Author: Jonty Skrufff
Sunday, November 21, 2004
"Acid house was a revolutionary force when it started but history is always written retrospectively and I think it's already been cruel on the acid house scene in general. Its history has already been brushed over, such as the fact that all these massive illegal parties actually happened, and still go on today, for example. There's an underbelly of London that never gets written about."

15 years after teaming up with Aaron and Julian to form DJ crew The Liberators, Chris Liberator remains one of the best know figureheads on the acid tekno scene, the free party subculture that continues to co-exist in a parallel universe alongside mainstream club culture. Developing from the same tiny warehouse parties that spawned Ibiza superclubs and superstar DJs, London's free party scene instead stayed underground and usually invisible, ignored by the media, few of whom cared or dared to check it out. The exception came in 1992, when the likes of Spiral Tribe and Bedlam staged Castlemorton, the infamous outdoor mega-rave that managed to draw 20,000 revellers to a field in Western England, bringing free party culture to the masses, like never before.

Castlemorton though was to prove a turning point, its size and visibility prompting UK authorities to introduce the notorious Criminal Justice Act plus a shift back to the cities as Britain's travellers found themselves almost literally driven off the land. The result was the growth of an extensive urban free party scene, centred (usually) in industrial estates in the grimmer parts of London, built around multiple sound system crews and secret telephone numbers, providing multiple party locations every Saturday night. And with parties ranging in size from hundreds of revellers to literally thousands (such as when crews would team up for bigger events), a thriving word-of-mouth culture developed, attracting non-conformists, ravers and international pleasure seekers. And spinning at many of these events was Chris (plus a whole host of equally passionate like minded DJs)

"Apart from the weekend when I got married and had my honeymoon, I've played records every weekend for 11 years straight and probably three or four years before that when I wasn't playing every weekend," he says, "I still get a really good buzz from playing and I still love parties.

Though for Chris it's always been about more than the buzz.

"History is already whitewashing over the rave scene, the drugs and the rest of it, and it's being presented back as something else, whereas the way I see it is like this;" he continues.

"Thousands of people took Es (ecstasy) and as a result changed their way of thinking and hence society, and I can see it on the streets today. For example, you don't see youth culture like it was in the 80s, when it was totally about fighting. Fucking hell, when you used to go to punk gigs you'd get beaten up every single time by skinheads," he recalls.

"I know so many people today on the party scene who are real criminals who changed when they took an E. They saw something else and became sensitive people.
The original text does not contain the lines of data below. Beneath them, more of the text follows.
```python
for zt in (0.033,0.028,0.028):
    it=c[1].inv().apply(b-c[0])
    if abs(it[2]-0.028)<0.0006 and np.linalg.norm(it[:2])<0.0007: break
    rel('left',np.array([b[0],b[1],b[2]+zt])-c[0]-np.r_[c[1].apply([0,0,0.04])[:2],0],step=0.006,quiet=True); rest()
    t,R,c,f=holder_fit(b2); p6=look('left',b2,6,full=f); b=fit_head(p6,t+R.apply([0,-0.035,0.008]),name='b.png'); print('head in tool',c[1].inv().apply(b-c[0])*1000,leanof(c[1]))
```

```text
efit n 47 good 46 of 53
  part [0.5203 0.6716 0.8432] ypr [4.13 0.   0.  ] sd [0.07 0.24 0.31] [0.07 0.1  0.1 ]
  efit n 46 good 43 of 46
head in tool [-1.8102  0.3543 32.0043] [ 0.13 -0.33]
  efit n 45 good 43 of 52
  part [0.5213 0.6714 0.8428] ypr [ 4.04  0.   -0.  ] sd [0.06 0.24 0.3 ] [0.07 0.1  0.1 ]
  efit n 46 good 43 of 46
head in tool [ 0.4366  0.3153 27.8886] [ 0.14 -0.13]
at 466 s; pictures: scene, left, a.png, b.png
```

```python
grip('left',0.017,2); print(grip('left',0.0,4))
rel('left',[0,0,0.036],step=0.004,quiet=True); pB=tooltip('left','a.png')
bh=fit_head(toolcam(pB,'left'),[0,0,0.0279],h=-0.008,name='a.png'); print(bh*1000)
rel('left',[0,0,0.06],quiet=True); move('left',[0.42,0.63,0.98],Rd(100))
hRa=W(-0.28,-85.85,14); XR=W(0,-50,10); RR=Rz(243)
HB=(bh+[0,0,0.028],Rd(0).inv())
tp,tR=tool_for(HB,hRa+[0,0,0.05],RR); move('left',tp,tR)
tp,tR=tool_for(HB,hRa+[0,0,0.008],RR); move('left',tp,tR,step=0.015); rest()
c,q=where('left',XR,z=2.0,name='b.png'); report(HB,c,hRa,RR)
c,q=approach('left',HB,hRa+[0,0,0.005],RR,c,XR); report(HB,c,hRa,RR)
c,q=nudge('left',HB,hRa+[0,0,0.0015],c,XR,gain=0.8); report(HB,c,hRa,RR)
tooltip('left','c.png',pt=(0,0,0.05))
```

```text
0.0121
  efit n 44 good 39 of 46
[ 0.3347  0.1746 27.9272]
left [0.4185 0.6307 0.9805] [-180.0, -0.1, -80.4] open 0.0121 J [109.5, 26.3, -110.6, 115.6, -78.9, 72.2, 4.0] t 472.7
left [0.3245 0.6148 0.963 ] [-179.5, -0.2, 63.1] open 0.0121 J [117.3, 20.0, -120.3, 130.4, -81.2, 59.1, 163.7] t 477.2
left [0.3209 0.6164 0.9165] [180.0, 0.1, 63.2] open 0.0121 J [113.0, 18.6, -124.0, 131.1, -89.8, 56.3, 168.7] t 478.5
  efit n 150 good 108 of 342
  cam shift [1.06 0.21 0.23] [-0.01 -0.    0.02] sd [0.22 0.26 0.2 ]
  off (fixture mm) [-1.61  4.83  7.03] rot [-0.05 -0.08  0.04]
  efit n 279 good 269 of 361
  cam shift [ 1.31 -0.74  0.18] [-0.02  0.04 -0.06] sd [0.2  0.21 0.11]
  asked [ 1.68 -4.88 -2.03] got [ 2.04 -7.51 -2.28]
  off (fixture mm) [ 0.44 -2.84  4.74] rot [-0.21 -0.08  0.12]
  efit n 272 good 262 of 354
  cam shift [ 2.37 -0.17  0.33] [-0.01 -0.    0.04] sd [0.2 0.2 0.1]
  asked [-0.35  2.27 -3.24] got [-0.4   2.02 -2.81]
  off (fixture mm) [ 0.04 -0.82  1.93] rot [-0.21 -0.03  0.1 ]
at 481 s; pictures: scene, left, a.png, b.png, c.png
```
That fact doesn't get documented and doesn't get talked about, but that is a true change in society."

He's equally dismissive about the historical consensus on rave culture's musical beginnings.

"Take Kraftwerk, for example; I love them, I went to see them live in the 80s, but I don't see why they're so massive now in terms of their influence on the electronic music scene," says Chris.

"Or bands like Throbbing Gristle or Cabaret Voltaire- I never got into rave or techno because of those people; they weren't the missing link for me."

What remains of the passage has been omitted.